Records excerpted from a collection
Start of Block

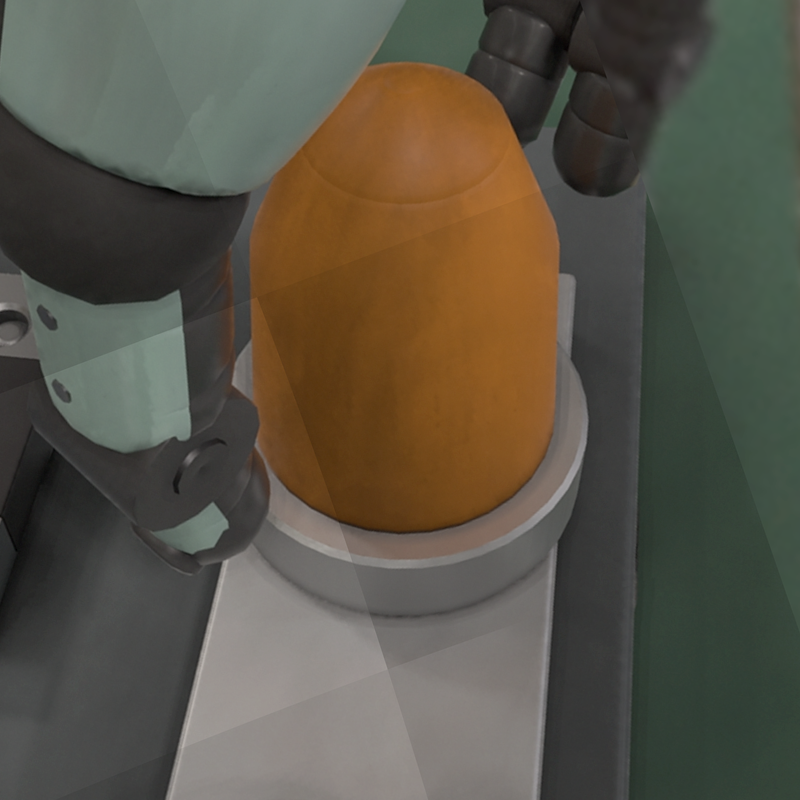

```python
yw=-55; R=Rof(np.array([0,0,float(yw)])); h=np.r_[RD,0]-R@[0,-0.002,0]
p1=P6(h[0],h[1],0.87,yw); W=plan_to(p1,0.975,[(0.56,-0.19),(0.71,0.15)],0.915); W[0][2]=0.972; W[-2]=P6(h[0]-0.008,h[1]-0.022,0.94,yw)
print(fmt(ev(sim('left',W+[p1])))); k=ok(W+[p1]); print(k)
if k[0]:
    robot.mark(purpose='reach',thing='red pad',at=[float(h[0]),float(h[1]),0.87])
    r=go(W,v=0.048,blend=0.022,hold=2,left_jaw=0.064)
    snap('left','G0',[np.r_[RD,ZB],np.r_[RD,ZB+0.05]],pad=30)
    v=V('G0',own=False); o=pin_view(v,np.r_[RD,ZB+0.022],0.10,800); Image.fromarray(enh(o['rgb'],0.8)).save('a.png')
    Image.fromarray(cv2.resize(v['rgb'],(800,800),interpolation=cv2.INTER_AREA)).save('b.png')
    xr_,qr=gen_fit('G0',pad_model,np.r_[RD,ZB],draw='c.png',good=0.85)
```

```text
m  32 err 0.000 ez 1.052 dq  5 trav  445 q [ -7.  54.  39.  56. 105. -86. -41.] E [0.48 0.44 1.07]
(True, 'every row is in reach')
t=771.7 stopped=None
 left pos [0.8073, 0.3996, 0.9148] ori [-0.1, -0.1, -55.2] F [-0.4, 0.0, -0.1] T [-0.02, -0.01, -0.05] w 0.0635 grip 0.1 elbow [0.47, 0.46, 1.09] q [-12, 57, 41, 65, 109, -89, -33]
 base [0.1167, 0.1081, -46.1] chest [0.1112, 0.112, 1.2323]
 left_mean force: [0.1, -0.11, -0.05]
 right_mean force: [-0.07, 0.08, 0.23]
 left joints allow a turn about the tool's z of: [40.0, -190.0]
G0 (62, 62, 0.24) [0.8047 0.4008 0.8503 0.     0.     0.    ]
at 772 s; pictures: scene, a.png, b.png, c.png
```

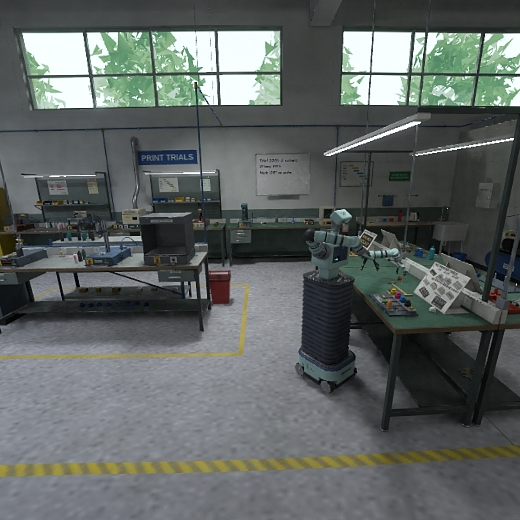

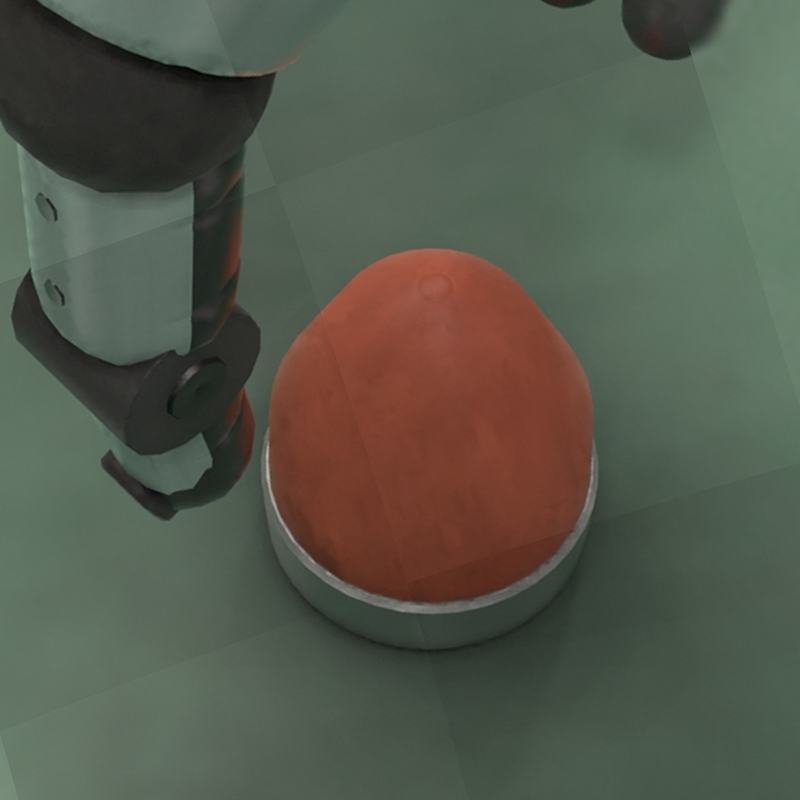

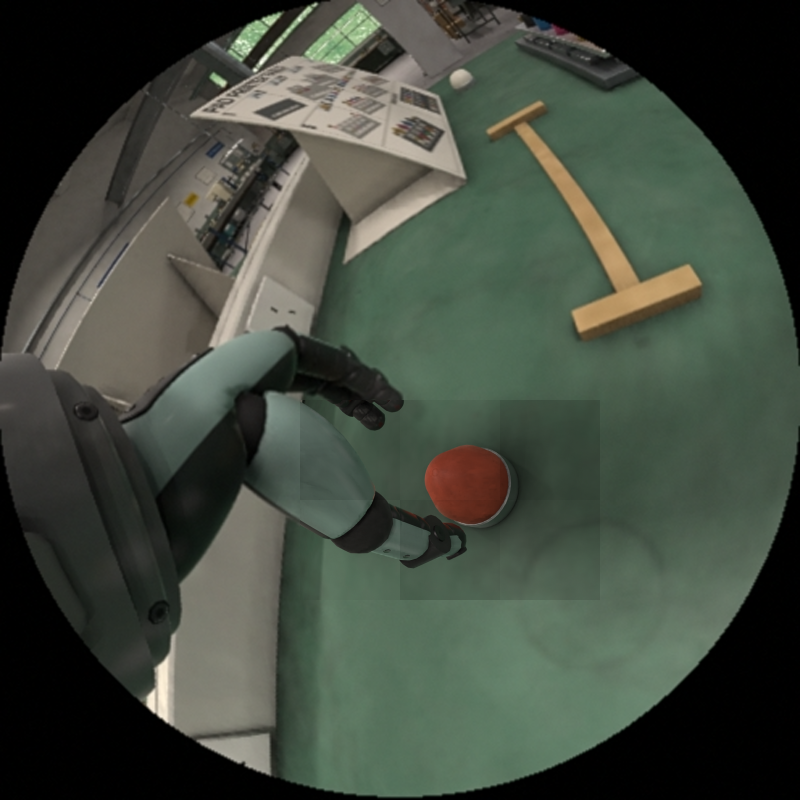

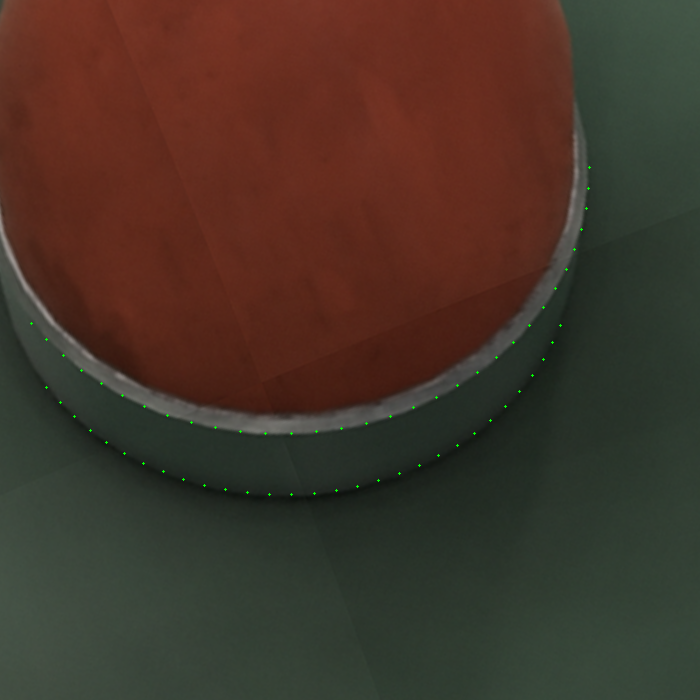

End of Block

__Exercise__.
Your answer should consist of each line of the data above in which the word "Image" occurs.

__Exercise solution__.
    v=V('G0',own=False); o=pin_view(v,np.r_[RD,ZB+0.022],0.10,800); Image.fromarray(enh(o['rgb'],0.8)).save('a.png')
    Image.fromarray(cv2.resize(v['rgb'],(800,800),interpolation=cv2.INTER_AREA)).save('b.png')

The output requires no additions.